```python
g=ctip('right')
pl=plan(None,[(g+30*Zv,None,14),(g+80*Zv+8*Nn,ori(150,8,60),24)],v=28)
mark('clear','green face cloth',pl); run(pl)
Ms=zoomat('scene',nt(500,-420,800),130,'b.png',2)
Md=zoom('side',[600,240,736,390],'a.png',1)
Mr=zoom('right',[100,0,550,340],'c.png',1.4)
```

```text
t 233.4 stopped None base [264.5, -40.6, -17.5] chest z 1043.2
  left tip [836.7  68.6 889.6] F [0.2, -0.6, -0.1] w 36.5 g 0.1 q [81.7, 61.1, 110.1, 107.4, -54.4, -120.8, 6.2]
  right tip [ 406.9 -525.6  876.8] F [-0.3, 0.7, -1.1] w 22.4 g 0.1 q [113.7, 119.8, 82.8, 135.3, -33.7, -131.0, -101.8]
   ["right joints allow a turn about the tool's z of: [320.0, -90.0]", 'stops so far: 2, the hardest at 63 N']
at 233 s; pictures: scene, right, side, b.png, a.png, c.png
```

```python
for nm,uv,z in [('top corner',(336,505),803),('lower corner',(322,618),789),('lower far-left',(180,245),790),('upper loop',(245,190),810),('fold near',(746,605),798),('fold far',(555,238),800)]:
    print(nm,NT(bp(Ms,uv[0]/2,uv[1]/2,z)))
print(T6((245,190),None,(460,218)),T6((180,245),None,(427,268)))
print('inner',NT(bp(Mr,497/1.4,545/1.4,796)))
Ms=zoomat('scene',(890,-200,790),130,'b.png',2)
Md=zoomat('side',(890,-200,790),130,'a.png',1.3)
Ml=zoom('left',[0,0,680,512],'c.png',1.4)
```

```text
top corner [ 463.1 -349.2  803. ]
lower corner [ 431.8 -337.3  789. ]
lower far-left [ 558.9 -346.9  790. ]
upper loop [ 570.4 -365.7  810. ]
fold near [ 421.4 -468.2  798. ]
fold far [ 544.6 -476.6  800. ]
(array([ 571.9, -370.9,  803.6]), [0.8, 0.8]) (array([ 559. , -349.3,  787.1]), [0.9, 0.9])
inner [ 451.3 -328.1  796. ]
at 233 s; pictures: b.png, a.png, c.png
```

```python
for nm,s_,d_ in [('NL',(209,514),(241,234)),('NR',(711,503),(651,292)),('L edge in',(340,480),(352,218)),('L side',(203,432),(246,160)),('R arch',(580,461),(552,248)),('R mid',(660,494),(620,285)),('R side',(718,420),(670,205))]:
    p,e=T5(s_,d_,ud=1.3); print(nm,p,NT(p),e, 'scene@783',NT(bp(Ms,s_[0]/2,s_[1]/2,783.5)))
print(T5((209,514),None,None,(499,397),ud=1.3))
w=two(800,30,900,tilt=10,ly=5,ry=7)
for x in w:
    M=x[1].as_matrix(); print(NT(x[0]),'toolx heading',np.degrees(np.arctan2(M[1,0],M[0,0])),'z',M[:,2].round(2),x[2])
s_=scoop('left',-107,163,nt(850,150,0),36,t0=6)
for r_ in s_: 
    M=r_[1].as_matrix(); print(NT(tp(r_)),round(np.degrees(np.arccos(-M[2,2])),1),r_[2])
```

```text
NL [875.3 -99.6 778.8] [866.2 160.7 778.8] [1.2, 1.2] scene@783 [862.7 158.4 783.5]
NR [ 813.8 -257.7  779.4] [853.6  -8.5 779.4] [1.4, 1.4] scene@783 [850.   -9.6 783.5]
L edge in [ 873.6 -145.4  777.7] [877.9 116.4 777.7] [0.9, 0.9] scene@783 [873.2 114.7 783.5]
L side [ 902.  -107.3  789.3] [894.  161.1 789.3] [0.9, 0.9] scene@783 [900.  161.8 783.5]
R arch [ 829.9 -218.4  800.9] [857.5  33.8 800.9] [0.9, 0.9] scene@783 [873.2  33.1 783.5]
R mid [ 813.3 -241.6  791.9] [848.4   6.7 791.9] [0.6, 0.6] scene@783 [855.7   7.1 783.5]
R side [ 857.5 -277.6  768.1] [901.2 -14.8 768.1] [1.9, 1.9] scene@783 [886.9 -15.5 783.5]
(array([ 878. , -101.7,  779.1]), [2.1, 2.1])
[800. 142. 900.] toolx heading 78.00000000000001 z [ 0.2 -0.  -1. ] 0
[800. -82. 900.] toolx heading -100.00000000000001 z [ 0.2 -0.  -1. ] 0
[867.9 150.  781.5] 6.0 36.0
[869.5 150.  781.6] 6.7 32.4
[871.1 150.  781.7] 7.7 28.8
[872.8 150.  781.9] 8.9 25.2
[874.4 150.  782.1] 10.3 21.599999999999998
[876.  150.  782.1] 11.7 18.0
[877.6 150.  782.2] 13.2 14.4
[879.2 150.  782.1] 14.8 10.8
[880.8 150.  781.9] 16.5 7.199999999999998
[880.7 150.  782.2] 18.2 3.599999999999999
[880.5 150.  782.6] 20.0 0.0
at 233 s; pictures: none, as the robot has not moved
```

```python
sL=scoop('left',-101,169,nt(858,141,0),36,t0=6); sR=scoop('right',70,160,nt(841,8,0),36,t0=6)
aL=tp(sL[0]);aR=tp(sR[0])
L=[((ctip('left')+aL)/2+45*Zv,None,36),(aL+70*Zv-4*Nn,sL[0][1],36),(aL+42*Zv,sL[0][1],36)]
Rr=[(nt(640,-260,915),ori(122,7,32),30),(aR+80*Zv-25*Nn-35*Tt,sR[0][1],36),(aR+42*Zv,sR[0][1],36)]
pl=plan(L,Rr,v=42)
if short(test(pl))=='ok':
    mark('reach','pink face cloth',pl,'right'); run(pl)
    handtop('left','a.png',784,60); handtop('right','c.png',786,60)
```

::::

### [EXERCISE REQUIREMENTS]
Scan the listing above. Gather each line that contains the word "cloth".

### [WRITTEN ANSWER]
mark('clear','green face cloth',pl); run(pl)
    mark('reach','pink face cloth',pl,'right'); run(pl)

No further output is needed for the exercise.